Lockdown by Alexander Gordon Smith


  The siren blew, letting the crowd disperse, and my attention returned to thoughts of escape. I jogged up the stairs toward my cell, Zee hot on my tail and still bombarding me with crazy ideas—including stuffing my sheet into my uniform and pretending to be one of the muscular blacksuits. I ignored him as I made my way down the platform, entering to see Donovan sitting on his bunk idly picking his nose. He looked at me distastefully, then flicked something in my direction.

  “Haven’t you got better things to be doing, Sawyer,” he said with a sneer, “like trying to get us all killed? Why don’t you start another fight? This time you might get lucky and bring the dogs and the wheezers up here.”

  I walked up to the bed and leaned against the wall, running a hand through my hair and sighing loudly.

  “I couldn’t just lie there not knowing what was going on,” I said eventually. It was a lame excuse for something that could have got us both dragged away, but at least it was the truth. “Besides, you saw that thing. It wasn’t interested in us. It knew exactly where it was going.”

  “You wouldn’t be so damn cocky now if it had marked the door,” Donovan spat back. “You’d be strung up somewhere beneath Furnace having your skin ripped off or your eyes skewered or something.”

  I felt my stomach turn and did my best to ignore his remarks. Donovan wiped a hand beneath his nose and sniffed loudly, looking me in the eye as if waiting for something.

  “Okay, I’m sorry,” I said quietly. “I really am. Come on, I’ve hardly been here any time, I didn’t know how serious it all was.” Donovan nodded gently but his eyes never left mine. “I just . . .” I paused, not quite sure what I was saying. “I just want to be doing something, something to help get us out of here. I don’t want to be curled up and cowering in the dark when those things come for me. Okay?”

  “What else is there to do?” was his emotionless reply.

  “He thinks we can make a break for it,” said Zee, smiling at Donovan as if he was talking about a silly child. “He thinks there’s a way out.”

  “Oh yeah, there are plenty of ways,” Donovan said, rummaging under his mattress and pulling out a small wooden shank.
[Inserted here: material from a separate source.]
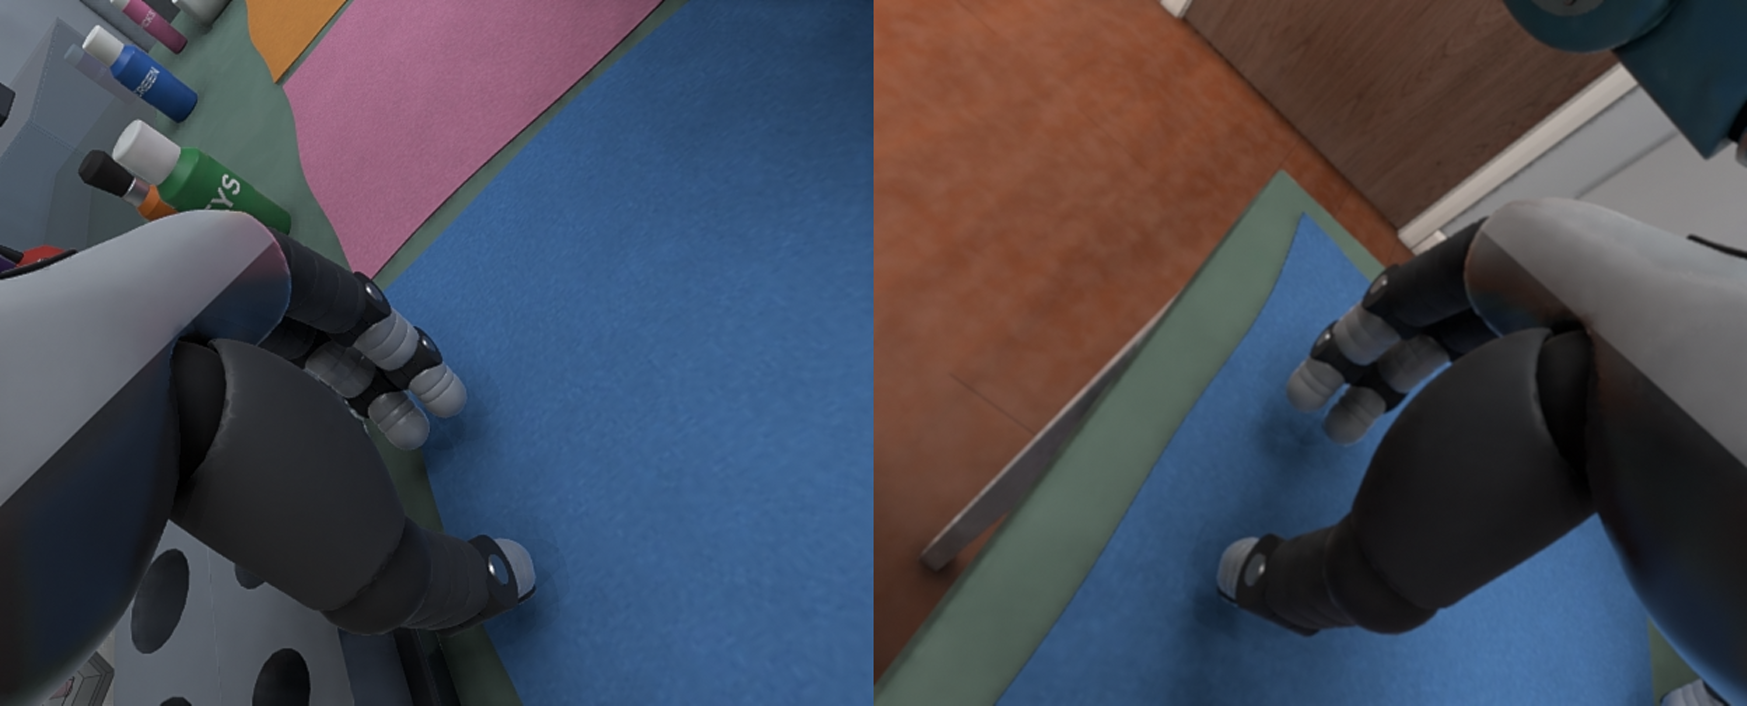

I was surprised to see it, but I guess everybody in Furnace needs some way of protecting themselves. He started scratching the rock wall, the homemade blade not even leaving a mark. “Just pick a spot and start digging. If nobody catches you, I reckon you could make it out in, say, a thousand years.”

  He tossed the shank back onto his bed then leaped nimbly onto the floor, barging past me and standing at the bars of the cell, looking down into the yard. I sat down on the bottom bunk and tried to ignore my frustration. In the relative silence I heard the sound of screaming from nearby but I tuned it out.

  “Tell me what you know about the cave-in,” I asked after a while. “In Room Two.”

  Donovan snorted.

  “That was my reaction too,” Zee said, sniggering. I wanted to leap up and slap him but I managed to control my temper and settled for a mean glare. He mouthed the word “sorry” and let me carry on.

  “Something happened in there,” I went on. “Those kids hit a fault line or something. I could smell it, Donovan, I could smell the fresh air.”

  “It was your imagination, you chump,” he replied, resting his head against the bars. “Maybe someone let rip when you were standing next to them and you felt the draft.”

  “You were there too, the other day. Didn’t you sense something? Anything?”

  “Yeah, I sense it every time I walk into a room in here. I hope and pray that there might just be a hole in the rock and we can all make a run for it. Sometimes I hope so much that I can see the way out, I can smell the rain, I can hear the birds. But I can’t, it’s just an illusion. They say that hope can set you free, and I guess that’s what it is. A tiny glimpse of freedom to keep us sane, if you follow me.”

  “It wasn’t an illusion,” I snapped. “I’m telling you, it was real. I didn’t make it up.”

  I thought back, remembering the sensation of being outside, of mountains and wind and endless views. Maybe it had just been an illusion, my brain’s way of coping with the thought of never going aboveground again. I guess it made sense. I mean, I knew that Furnace could do funny things to your mind. But something deep inside me wouldn’t let it rest, was screaming at me not to give up. I knew that inner voice well, the instincts that I had followed all the time when I was robbing houses.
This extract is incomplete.